Matthew Hart of Haddon Township believes the summer of 2016 is “a pivotal time.
“There is a United States presidential election, and most of the graduating class will be able to vote,” Hart said. “This enables us to have a voice in the future of our country.
As captain of the Haddon Township Atlantic Division champion swim team, Hart is also keyed in to the 2016 summer olympics in Rio because he’s the same age as some of the U.S. Olympic hopefuls throughout the country. Hart will become part of the first men’s swim team at Mount Saint Mary’s University in the fall.
Hart described the Haddon Township High School community as being “very easy to get involved [with],” and he’s testament to its accessibility. Hart sang in the school choir, the Hawkapellas vocal group, played with the orchestra, concert, jazz, and marching bands, and was a three-sport athlete and student council member. Enjoying that level of involvement is possible he says, because the school is close-knit.
Chamber choir was an enormous part of Josee Matela’s experience at Cherry Hill West.
“The ties created from Chamber with these members and years past have continued to withstand not only distance but time,” Matela said.

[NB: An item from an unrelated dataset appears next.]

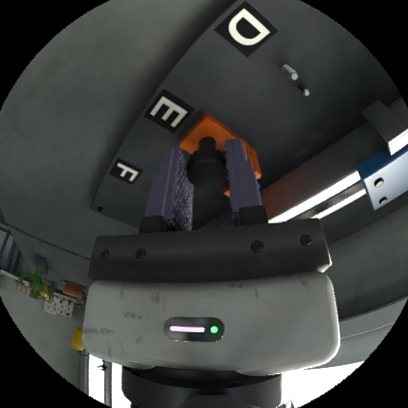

Through choir, Matela met teacher Rachel Siegel, whom she described as one of her “true role models” and “the most influential teacher” of her high-school career.
“What’s so special about this group…is the character that flows within each of us,” Matela said of the Cherry Hill West community. “We have celebrated together, fallen together, and shared a bond that can only be created with a whole lot of heart.”
Matela feels grateful for the opportunities she’s been given from everyone she’s been “lucky enough to interact with.” She’s headed to Boston University to pursue a career in broadcast journalism, with a focus on international relations.
After competing against 400 other girls from New Jersey in 2015, Justina Snyder of Haddon Heights won a Jersey Girls State Governor title.
Girls State teaches young women responsible citizenship and leadership skills. Snyder was the first from her high school to win the title, and only the second in Camden County.
Opportunities like this have made her consider what it means to graduate as a woman in 2016.
“If Hillary [Clinton] wins, this presidential election will go down in history because she would be the first female elected,” said Snyder, who met Democratic Presidential candidate Hillary Clinton last month.
“It was fascinating to shake hands with someone of her stature [and]talk about my future,” she said.
Snyder plans to attend Ithaca College in the fall in pursuit of physical therapy doctorate.
To Annie Gossé of Haddonfield, there is no more important message than “be kind.
“I want people to know that I believe the most important thing in life is to always be kind and smile,” Gossé said, urging that conscientiousness, positivity, and friendliness “can only do good.”
Gossé found that kindness in her fellow student council members, whom she described as “some of the most intelligent, charismatic, and innovative students in my school.” She was their president, and Gossé credits their “kindness and hard work” as indicative of what she loves about the larger Haddonfield community.
“Being a member of my community comes with a responsibility to live up to its high standards, but [it is]also an honor to be able to be raised on these standards,” she said.
Gossé plans to study criminology and American sign language at the University of Maryland before eventually attending law school.
In their remarks, each of these members of the class of 2016 remain true to the same overarching message: living in strong communities is critical to their success.
The activities and opportunities in Camden County have given them an overwhelmingly positive sense of place, culture, and belonging, and for that, the futures of these students and their graduating peers looks bright indeed.